Sunday, May 20, 2012

The Difficulty of Political Labels

In theory, there is a simple progression from left to right or right to left on how to deal with an economic crisis.  At the far left, there is nationalization and central planning.  At the center-left are Keynesian calls for fiscal stimulus.  In the center are Friedmanite calls for monetary expansion.  Related (I think) are people influenced by Friedman’s warnings about the danger of fixed exchange rates, who believe the best path to recovery is to devalue one’s currency and experience an exports boom.   At the center-right are warnings that what are needed are long-term structural reforms, and that not much can be done in the short term.  At the far right are Austrian-style warnings that the crisis is necessary to shake out bad investments and that any attempt to counteract the downturn only prolongs the suffering.  The extremes themselves shade off into more and less extreme versions.  Hence nationalization and central planning can range from partial, temporary measures to calls for a complete government takeover of the economy (not being heard so far).  And beyond Austrian-style calls to let the crisis work its way out are the true Austrian school economists who call for a return to the gold standard.

This spectrum applies pretty well in the United States.  Here, center-left President Obama made an initial attempt at fiscal stimulus, is vainly proposing more, or at least avoiding too much austerity, and has appointed officials to the Federal Reserve who favor monetary expansion.  Center-right Republicans call for major fiscal austerity, possible monetary tightening, and warn that our problems are structural and that not much can be done in the short run.  Over on the far right, Ron Paul is calling for a gold standard, but is still generally regarded as crazy old uncle.  (No one is calling for central planning, and devaluation is a non-issue since we have a floating currency).

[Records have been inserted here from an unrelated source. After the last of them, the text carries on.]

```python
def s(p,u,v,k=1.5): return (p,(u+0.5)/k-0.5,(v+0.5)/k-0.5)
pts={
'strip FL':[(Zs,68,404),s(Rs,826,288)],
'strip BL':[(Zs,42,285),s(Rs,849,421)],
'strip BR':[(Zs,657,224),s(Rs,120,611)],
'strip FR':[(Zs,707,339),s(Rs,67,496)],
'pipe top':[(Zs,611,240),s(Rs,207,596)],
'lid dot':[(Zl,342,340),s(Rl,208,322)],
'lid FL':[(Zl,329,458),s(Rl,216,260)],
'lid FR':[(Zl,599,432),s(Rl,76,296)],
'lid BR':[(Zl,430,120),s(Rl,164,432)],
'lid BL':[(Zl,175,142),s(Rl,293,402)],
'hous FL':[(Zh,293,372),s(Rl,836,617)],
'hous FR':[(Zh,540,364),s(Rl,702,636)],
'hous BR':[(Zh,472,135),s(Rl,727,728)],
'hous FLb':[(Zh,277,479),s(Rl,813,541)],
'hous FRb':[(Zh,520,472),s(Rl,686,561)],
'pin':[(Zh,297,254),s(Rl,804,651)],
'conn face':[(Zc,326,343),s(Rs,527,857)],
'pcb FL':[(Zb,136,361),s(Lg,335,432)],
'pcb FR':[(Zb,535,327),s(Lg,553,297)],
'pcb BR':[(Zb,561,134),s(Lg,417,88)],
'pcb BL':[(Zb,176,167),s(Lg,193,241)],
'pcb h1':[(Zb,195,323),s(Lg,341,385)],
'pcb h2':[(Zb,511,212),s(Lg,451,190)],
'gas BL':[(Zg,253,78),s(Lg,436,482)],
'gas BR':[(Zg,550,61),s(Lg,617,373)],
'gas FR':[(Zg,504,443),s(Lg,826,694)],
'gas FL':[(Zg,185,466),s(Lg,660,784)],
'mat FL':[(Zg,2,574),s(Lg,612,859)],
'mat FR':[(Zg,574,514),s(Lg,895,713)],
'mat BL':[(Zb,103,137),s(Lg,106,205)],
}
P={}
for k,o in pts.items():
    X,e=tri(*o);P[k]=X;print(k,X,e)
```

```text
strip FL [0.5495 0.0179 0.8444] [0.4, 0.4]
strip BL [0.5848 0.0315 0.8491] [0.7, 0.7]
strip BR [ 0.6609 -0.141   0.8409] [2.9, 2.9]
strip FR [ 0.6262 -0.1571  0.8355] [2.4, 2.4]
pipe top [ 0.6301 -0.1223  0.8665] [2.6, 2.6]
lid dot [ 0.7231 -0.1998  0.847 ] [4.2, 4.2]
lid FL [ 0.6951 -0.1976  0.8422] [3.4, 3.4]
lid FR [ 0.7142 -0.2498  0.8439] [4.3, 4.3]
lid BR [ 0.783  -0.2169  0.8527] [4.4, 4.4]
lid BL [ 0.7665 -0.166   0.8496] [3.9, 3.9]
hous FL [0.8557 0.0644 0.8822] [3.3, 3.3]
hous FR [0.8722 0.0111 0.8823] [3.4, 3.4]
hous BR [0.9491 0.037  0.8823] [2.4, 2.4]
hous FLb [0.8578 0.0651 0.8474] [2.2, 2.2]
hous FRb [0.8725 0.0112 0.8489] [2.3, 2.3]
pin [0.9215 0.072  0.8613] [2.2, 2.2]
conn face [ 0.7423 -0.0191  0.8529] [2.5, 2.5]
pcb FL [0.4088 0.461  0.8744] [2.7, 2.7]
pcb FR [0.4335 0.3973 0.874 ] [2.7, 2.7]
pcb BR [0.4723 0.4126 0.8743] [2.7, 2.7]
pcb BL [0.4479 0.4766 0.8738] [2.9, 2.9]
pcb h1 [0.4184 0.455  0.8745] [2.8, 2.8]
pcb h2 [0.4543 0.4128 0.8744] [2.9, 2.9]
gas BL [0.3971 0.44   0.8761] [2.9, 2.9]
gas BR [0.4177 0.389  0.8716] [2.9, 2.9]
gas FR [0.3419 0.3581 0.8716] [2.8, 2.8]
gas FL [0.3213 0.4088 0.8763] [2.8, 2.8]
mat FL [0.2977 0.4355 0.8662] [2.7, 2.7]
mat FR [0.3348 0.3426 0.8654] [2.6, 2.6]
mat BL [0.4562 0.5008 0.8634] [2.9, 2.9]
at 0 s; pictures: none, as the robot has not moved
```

In Europe, by contrast, this spectrum does not hold up so well.  There all "respectable" opinion holds to the center-right view that what is needed are structural reforms, including austerity, with any sort of fiscal or monetary stimulus rejected as madness.  On the European center-left, we are seeing the earliest stirrings of not-quite-Keynesian views that austerity is doing more harm than good and should be ended, although "respectable" opinion still sees this as madness.  No one is calling for central planning, nor, so far as I can tell, for a gold standard.  But the only people calling for an end to the European equivalent of a gold standard, the euro, are on the far right.  The allegedly far left Syriza in Greece opposes any further austerity, but rejects Friedman's favored solution of devaluation.  In the Netherlands, it was the far-right Freedom Party of Geert Wilders that rejected further austerity.  In France, it is the far-right National Front that wants to abandon the euro.  In short, while the right wing view in the United States is to embrace austerity, fear falling currencies, and let the whole thing work itself out, in Europe the far right is that faction that most strongly rejects that view.

Much the same thing happened during the last great economic crisis of the 1930's.

In the United State, center-right Herbert Hoover maintained a currency peg to the gold standard and wavered between trying to balance the budget and fighting unemployment with public works.  He was unceremoniously voted out in 1932 and replaced by the center-left Franklin Delano Roosevelt, who abandoned the currency peg, launched a major fiscal stimulus, and experimented (not very successfully) with moderate forms of central planning.

Things were more complicated in Europe.

In Sweden, the center-left Social Democrats came to power, abandoned the gold standard, adopted a fiscal stimulus, and quickly recovered.  Elsewhere the picture is more muddled. 

In Britain, the Labour Party was in power for only the second time.  Faced with a major fiscal crisis, the Labour government struggled vainly to balance the budget and maintain the gold standard, raising interest rates in the middle of a depression in a desperate bid to stem the gold flight.  These polices cost them the next election.  The successor Conservative government devalued against gold and began to experience a modest recovery.  Recovery did not really take off, though, until Hitler began to menace and force a military buildup.

In Germany, the center-right government of Heinrich Bruning struggled to balance the budget as the economy sunk deeper and deeper.  The center-left Social Democrats did not question the need to balance the budget, but urged cuts in the military instead of unemployment insurance.  By late 1932, General Kurt von Schleicher, a right-wing militarist with ties to illegal paramilitaries, was beginning to grope his way toward something like a Keynesian theory of fiscal stimulus and desperately sought an unofficial accommodation with the Social Democrats to implement it.  The Social Democrats rejected this approach, simultaneously calling for a balanced budget and seeing the Depression as the final death throes of capitalism.  The result, as we know, was that Hitler came to power and turned out to be the greatest military Keynesian of them all.*  The Japanese government also turned out to be both far right and highly successful military Keynesians.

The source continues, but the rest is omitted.